Le ministre d’État à la Francophonie, Bernard Valcourt, a indiqué que la « situation n’est pas désespérée en termes absolus ». Il a évoqué le nombre de personnes bilingues et de francophones hors Québec qui sont à la hausse.


Mais selon le chef du Nouveau Parti démocratique, Thomas Mulcair, « il faut s’inquiéter de la situation toujours aussi précaire de la langue française au Canada », notamment sur l’île de Montréal. « Il est crucial que les immigrants apprennent d’abord et avant tout le français lorsqu’ils viennent à Montréal. Ce qui n’empêche pas l’ajout d’autres langues », a-t-il dit.


Le porte-parole du parti en matière de langues officielles, Yvon Godin, s’est toutefois réjoui de « certaines données encourageantes », comme le fait que « de plus en plus d’allophones adoptent le français au Québec ».
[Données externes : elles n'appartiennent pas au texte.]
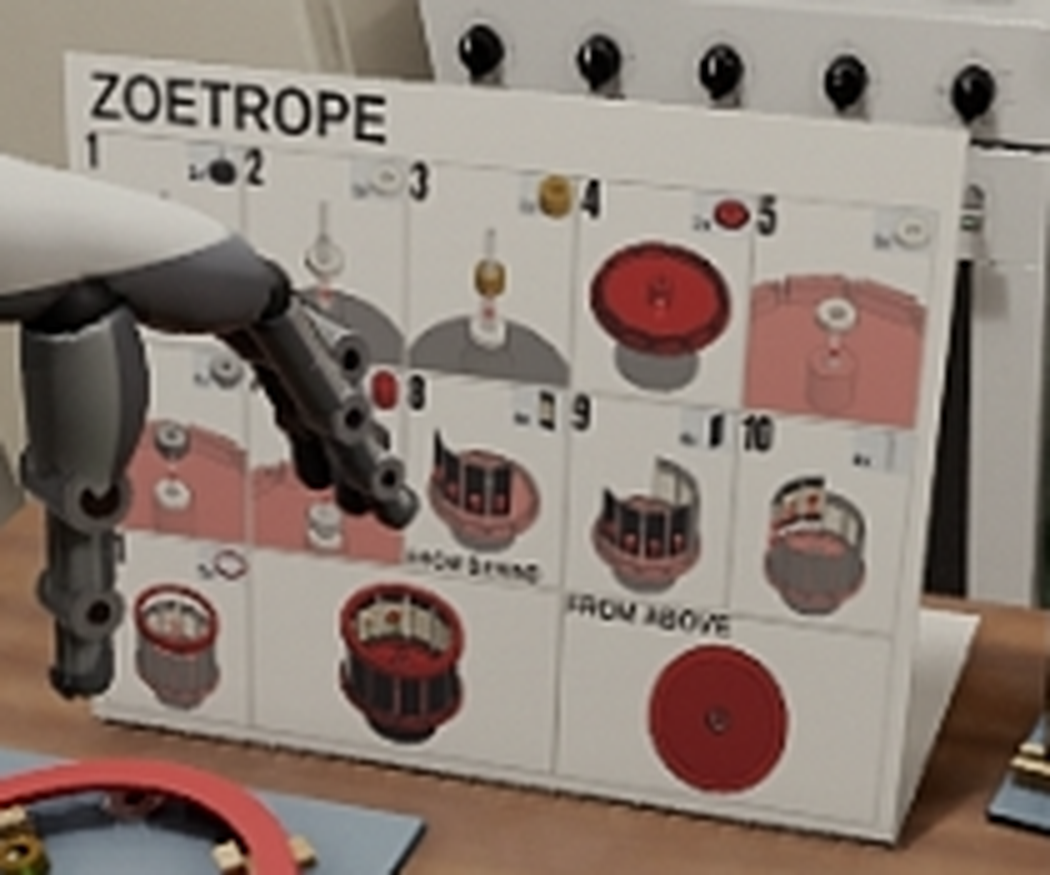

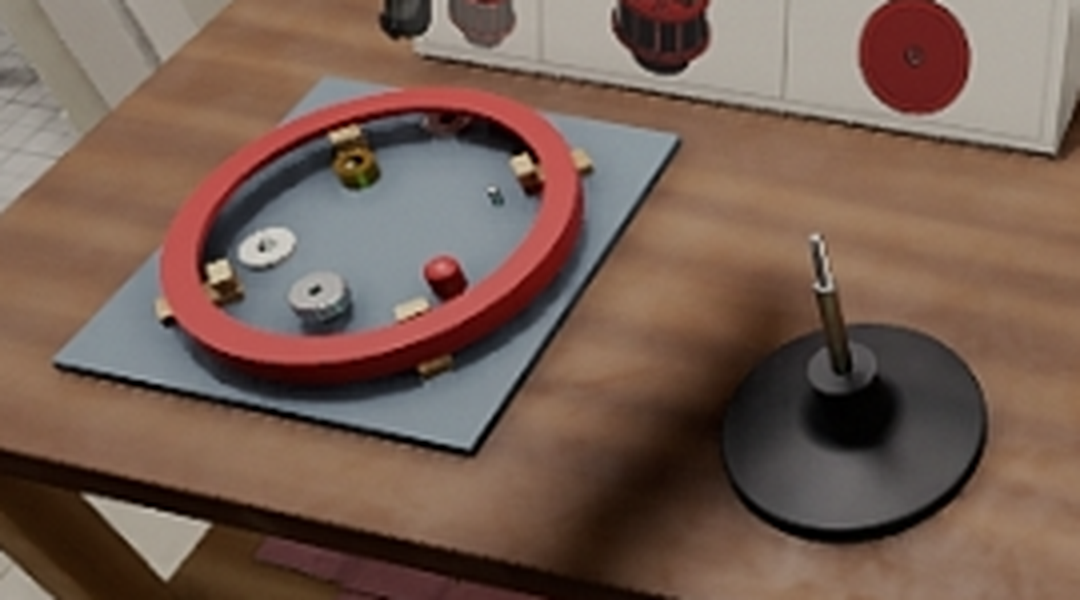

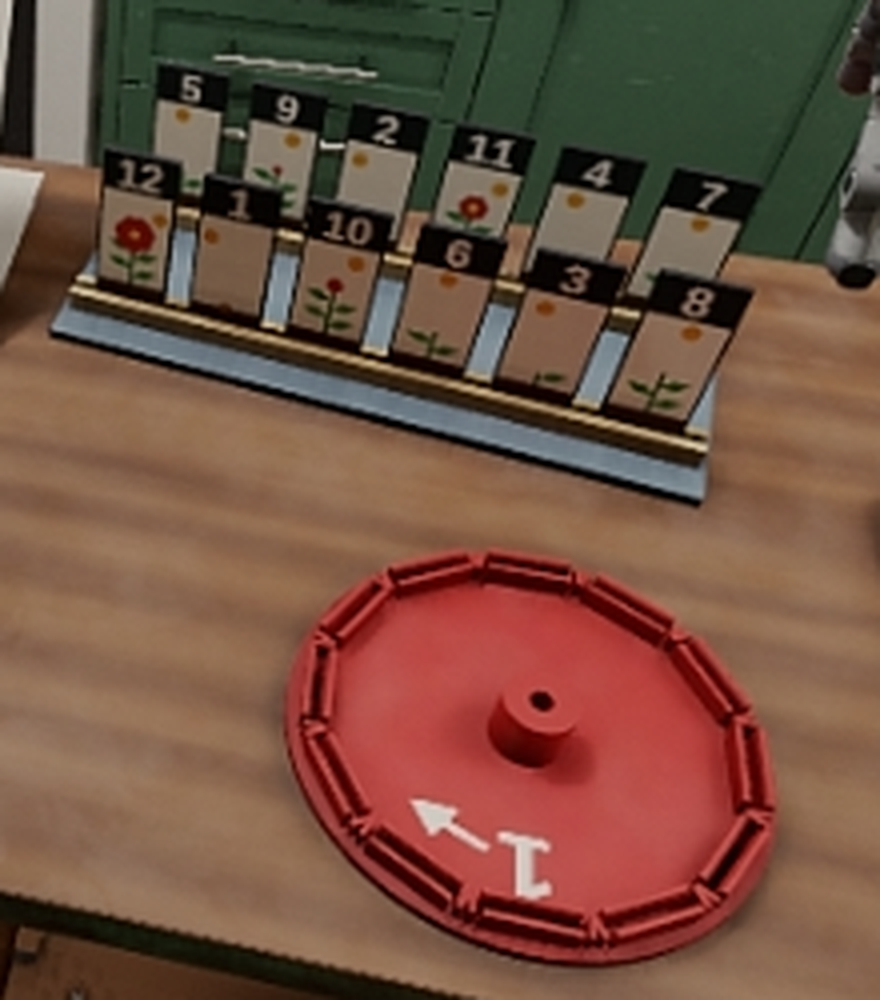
Le Bloc québécois estime quant à lui que les chiffres « sont éloquents et inquiétants. Le français est en recul au Québec. Dans la région montréalaise, cette situation est encore plus accentuée », a indiqué le chef Daniel Paillé, qui a accusé le gouvernement conservateur d’être « un frein à la protection du français au Québec ».


Selon le Bloc et le mathématicien Charles Castonguay, le recul du français pourrait d’ailleurs être plus marqué que ne le laisse croire le recensement. « Les modifications apportées à la méthodologie ont un impact sur les réponses fournies par les citoyens et empêchent de comparer adéquatement les données d’un recensement à l’autre », estime M. Castonguay. Statistique Canada fait à cet égard une mise en garde dans le document.


Finalement, la Fédération des communautés francophones et acadiennes du Canada s’est montrée plutôt satisfaite de l’état des lieux. « Comment se porte le français au Canada ? Certains retiendront qu’au niveau de l’usage du français au Canada, les tendances sont à la baisse. Pour nous, considérant qu’on compte maintenant presque 2,6 millions de personnes qui parlent français à l’extérieur du Québec et que plusieurs de nos communautés montrent une croissance, il serait difficile de ne pas trouver des bonnes nouvelles dans les données qu’on a reçues ce matin », a indiqué la présidente, Marie-France Kenny.